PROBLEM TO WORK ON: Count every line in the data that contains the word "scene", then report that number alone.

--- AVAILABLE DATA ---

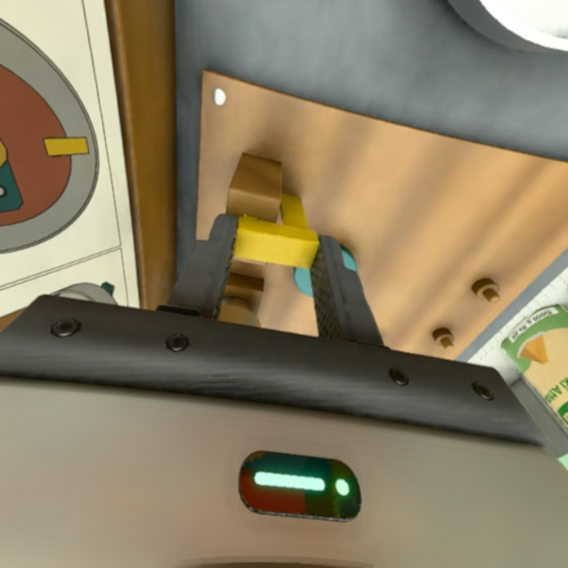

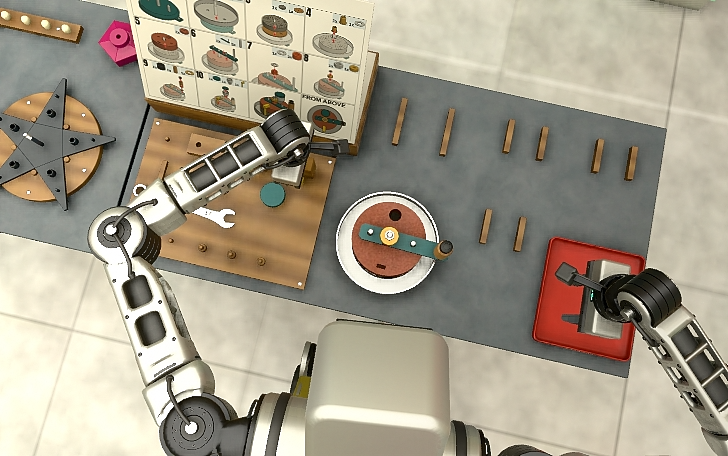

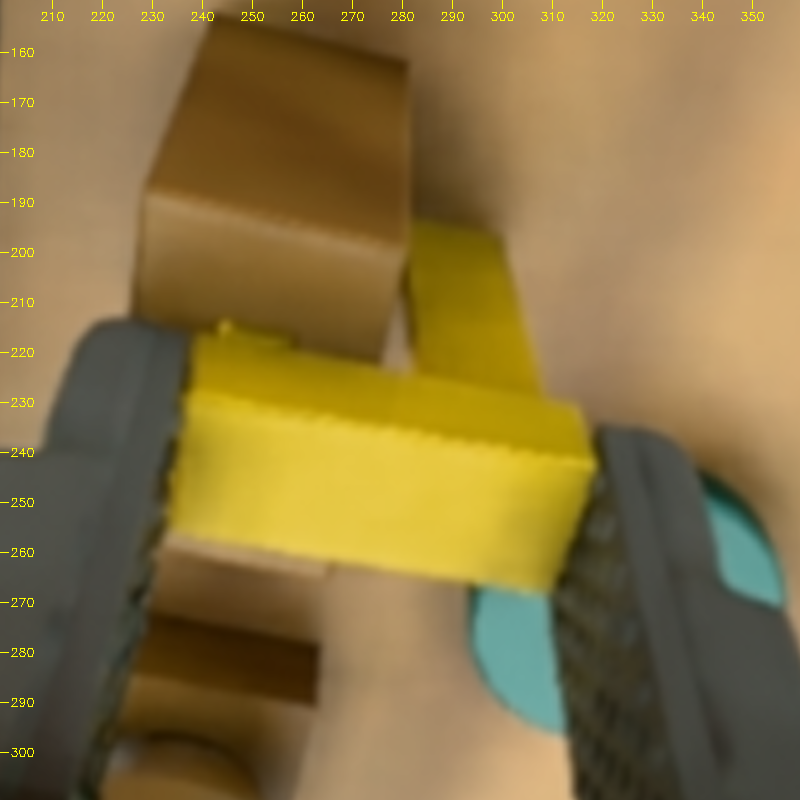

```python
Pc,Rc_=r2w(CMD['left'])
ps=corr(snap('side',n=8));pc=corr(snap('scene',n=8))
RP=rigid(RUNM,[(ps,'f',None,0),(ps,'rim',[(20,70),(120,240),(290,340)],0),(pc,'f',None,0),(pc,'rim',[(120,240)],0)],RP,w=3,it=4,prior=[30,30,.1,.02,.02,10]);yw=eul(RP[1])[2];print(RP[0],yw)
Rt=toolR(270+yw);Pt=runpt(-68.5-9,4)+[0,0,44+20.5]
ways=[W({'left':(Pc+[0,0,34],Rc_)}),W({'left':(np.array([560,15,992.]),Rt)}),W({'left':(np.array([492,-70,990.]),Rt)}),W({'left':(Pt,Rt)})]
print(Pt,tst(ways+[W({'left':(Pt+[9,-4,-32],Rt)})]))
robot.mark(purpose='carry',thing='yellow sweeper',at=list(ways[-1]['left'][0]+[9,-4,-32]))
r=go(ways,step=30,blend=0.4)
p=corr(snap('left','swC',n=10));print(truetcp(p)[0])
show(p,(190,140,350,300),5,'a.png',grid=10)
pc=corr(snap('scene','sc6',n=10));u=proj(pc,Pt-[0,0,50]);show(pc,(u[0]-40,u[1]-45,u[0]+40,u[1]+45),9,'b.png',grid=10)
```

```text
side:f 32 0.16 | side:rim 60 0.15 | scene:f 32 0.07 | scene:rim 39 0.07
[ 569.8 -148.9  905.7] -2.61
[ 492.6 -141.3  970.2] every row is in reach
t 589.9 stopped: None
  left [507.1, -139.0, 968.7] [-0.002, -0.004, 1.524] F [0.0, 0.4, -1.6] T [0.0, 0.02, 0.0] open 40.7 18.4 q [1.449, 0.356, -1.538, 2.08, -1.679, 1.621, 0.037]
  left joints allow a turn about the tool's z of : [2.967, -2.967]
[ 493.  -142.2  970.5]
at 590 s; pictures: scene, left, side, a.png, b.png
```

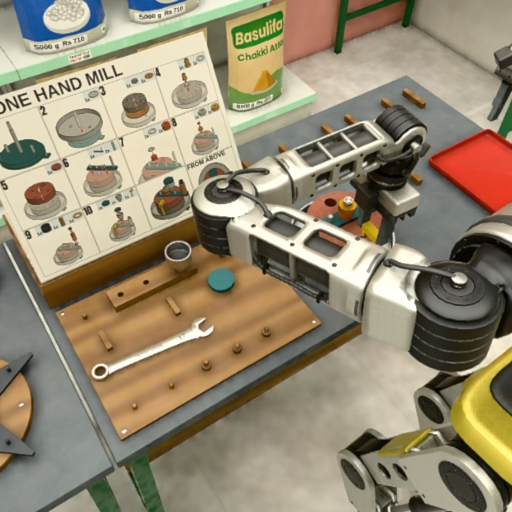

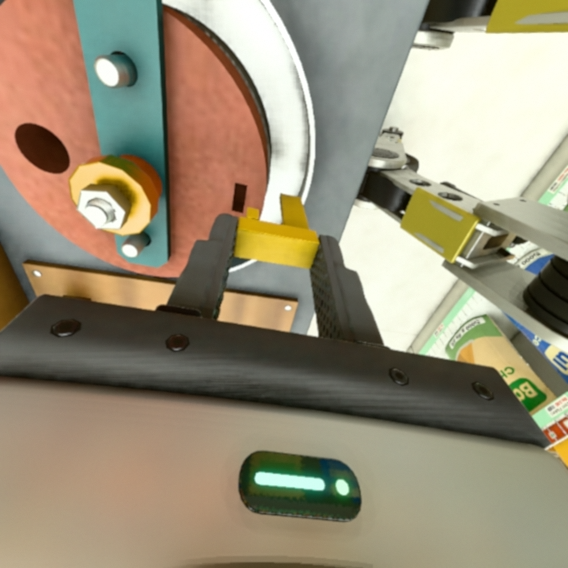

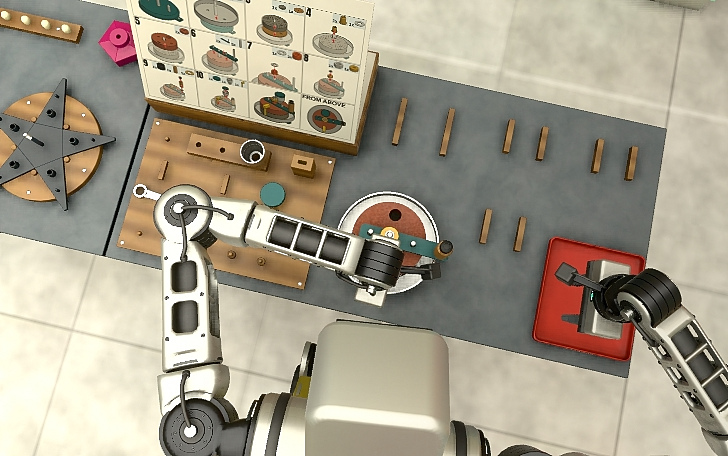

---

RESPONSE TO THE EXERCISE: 4